商品簡介
A spirited biography of the prophetic and sympathetic philosopher who, along with Voltaire and Rousseau, helped build the foundations of the modern world.
Denis Diderot is often associated with the decades-long battle to bring the world’s first comprehensive Encyclopédie into existence. But his most daring writing took place in the shadows. Thrown into prison for his atheism in 1749, Diderot decided to reserve his best books for posterity—for us, in fact. In the astonishing cache of unpublished writings left behind after his death, Diderot dreamed of natural selection before Darwin, the Oedipus complex before Freud, and genetic manipulation centuries before Dolly the Sheep. Even more audaciously, the writer challenged virtually all of his century’s accepted truths, from the sanctity of monarchy, to the racial justification of the slave trade, to the complications of human sexuality. One of Diderot’s most attentive readers during his lifetime was Catherine the Great, who not only supported him financially, but invited him to St. Petersburg to talk about art and help her think about reforming her empire.
In this thematically organized biography, Andrew S. Curran vividly describes Diderot’s tormented relationship with Rousseau, his curious correspondence with Voltaire, his passionate affairs, and his often paradoxical stand on art, morality, politics, and religion. But what this book brings out most brilliantly is how the writer’s self-doubts were an essential part of his genius and his ability to flaunt taboos, dogma, and convention.
作者簡介
Andrew Curran is the William Armstrong Professor of the Humanities and a member of Wesleyan University's Romance Languages and Literatures department. For the first part of his career, Curran's research focused on the eighteenth-century life sciences and medicine. His major publications include an edited volume (Faces of Monstrosity in Eighteenth-Century Thought in Eighteenth-Century Life) and two books: Sublime Disorder: Physical Monstrosity in Diderot's Universe (Voltaire Foundation, Oxford, 2001) and, more recently, The Anatomy of Blackness: Science and Slavery in an Age of Enlightenment (Johns Hopkins University Press, Baltimore, 2011).

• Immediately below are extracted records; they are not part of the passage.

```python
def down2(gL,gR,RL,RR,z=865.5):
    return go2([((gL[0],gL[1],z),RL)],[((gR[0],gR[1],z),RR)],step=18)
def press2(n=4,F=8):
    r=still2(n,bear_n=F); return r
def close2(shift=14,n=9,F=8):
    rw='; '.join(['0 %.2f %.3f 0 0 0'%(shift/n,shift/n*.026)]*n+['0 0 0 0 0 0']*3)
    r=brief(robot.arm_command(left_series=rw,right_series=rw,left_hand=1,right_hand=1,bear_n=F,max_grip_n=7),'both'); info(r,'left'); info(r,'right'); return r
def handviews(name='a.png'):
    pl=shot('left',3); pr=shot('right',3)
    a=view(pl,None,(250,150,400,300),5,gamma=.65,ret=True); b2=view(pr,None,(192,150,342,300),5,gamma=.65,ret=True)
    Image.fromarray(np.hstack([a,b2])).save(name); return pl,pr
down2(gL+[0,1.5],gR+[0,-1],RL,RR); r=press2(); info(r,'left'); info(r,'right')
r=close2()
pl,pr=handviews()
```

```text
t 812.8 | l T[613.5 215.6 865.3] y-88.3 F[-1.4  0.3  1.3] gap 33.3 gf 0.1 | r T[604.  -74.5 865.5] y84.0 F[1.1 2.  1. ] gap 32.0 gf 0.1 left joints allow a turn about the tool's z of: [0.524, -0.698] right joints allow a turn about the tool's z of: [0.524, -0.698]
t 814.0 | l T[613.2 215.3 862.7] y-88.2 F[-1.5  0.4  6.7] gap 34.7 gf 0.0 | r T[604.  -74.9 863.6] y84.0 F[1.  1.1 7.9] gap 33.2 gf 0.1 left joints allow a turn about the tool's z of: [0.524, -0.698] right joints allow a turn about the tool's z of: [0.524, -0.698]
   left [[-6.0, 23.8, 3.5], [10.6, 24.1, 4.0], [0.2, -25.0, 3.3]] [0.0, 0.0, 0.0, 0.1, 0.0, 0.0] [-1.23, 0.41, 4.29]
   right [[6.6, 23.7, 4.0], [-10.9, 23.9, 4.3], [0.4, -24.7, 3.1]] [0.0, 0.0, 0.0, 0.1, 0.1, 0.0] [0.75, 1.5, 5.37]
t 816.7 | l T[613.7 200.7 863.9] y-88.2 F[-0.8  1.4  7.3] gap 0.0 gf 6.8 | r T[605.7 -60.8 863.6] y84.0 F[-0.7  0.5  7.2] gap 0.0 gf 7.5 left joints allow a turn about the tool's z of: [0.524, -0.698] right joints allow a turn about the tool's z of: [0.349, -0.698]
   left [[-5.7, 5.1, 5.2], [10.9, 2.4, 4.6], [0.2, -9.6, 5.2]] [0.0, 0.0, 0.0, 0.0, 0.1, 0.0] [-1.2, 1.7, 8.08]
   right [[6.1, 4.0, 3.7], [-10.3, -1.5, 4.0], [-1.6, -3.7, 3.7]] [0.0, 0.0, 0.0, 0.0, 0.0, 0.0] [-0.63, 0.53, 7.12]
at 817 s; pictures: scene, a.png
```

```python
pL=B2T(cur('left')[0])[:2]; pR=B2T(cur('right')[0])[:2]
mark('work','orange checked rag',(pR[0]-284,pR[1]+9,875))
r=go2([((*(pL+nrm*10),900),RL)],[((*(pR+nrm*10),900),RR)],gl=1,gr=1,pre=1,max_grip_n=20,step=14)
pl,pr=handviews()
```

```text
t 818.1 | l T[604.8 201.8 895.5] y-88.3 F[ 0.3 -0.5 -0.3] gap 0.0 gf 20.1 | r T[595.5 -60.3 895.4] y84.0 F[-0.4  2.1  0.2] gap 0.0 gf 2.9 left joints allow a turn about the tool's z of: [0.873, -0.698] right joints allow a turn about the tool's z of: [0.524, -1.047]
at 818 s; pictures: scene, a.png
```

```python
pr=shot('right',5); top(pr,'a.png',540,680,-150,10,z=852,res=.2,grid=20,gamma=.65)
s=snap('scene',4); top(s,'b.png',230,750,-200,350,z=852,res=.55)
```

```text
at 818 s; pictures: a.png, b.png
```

Elected a Fellow in the history of medicine at the New York Academy of Medicine in 2010, Curran has also received fellowships from the National Endowment for the Humanities, the Mellon Foundation, and the John D. and Catherine T. MacArthur Foundation. He was also the co-winner of the James L. Clifford prize for the best article in eighteenth-century studies in 2011 on the history of albinism. Most recently, Curran received a National Endowment for the Humanities Public Scholars award (2016). He was also named a Chevalier dans l'ordre des Palmes Académiques in September of 2015. Curran has served on the editorial board of Studies in Eighteenth Century Culture and is presently on the board of Critical Philosophy of Race and Diderot Studies.